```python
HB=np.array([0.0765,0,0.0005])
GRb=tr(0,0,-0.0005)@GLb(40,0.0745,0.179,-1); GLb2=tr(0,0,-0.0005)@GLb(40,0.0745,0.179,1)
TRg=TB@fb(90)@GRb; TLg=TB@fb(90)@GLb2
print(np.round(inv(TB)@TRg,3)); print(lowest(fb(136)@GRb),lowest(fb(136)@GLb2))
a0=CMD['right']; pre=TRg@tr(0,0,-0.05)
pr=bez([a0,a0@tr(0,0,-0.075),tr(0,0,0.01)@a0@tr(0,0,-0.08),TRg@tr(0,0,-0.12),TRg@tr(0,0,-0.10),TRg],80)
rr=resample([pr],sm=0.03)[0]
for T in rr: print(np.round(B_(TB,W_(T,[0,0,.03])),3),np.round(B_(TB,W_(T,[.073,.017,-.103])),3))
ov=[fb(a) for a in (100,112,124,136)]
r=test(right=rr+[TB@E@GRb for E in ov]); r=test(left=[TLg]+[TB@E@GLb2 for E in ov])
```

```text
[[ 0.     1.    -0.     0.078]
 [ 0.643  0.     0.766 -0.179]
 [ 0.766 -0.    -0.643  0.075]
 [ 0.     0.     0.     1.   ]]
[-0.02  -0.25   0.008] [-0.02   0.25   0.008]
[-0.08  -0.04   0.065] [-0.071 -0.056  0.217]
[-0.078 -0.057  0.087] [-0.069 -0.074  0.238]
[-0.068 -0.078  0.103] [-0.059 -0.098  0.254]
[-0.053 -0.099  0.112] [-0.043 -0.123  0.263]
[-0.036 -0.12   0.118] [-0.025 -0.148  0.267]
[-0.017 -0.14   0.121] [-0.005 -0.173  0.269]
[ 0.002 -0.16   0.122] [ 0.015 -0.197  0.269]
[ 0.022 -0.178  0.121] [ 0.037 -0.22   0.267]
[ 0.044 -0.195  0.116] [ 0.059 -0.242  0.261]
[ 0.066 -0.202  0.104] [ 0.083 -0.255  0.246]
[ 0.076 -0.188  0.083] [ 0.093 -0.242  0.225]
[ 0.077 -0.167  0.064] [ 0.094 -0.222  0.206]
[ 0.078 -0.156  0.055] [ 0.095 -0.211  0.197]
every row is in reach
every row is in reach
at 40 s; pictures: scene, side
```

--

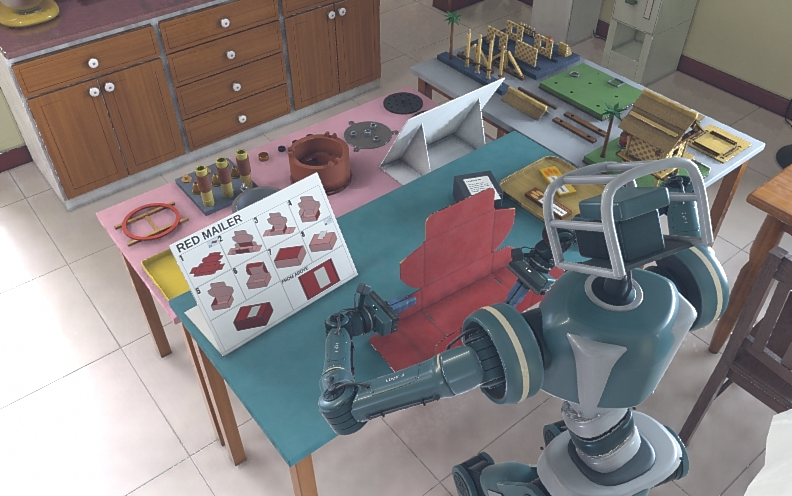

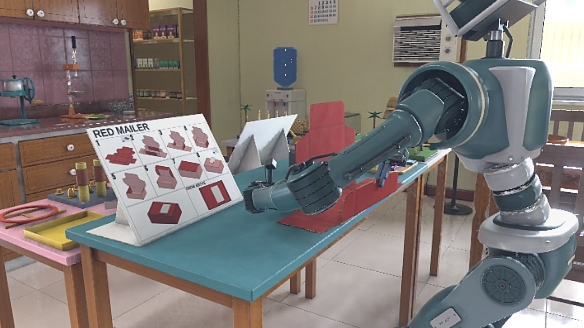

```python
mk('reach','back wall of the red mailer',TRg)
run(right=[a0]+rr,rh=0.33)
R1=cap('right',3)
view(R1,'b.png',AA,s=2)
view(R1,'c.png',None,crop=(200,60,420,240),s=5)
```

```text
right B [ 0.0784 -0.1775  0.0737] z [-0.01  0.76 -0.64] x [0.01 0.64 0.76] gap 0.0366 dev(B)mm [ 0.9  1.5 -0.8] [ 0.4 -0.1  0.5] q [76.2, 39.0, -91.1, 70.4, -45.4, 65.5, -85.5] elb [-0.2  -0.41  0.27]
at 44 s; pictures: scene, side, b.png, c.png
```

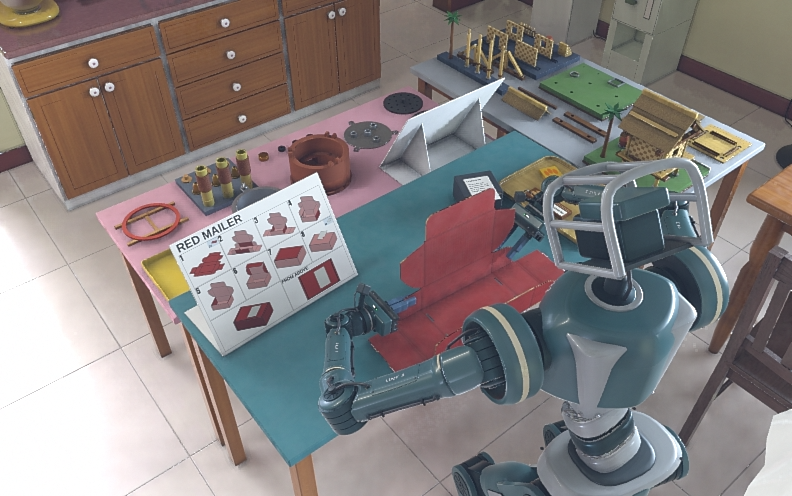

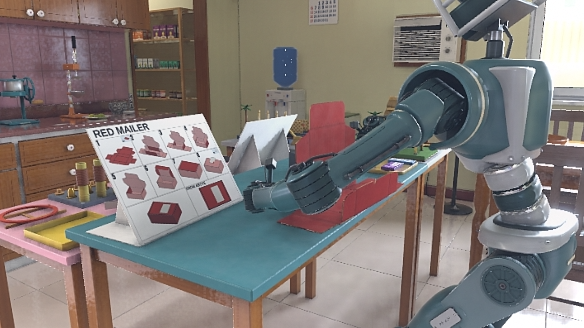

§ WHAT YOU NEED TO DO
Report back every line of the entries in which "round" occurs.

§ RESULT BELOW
print(np.round(inv(TB)@TRg,3)); print(lowest(fb(136)@GRb),lowest(fb(136)@GLb2))
for T in rr: print(np.round(B_(TB,W_(T,[0,0,.03])),3),np.round(B_(TB,W_(T,[.073,.017,-.103])),3))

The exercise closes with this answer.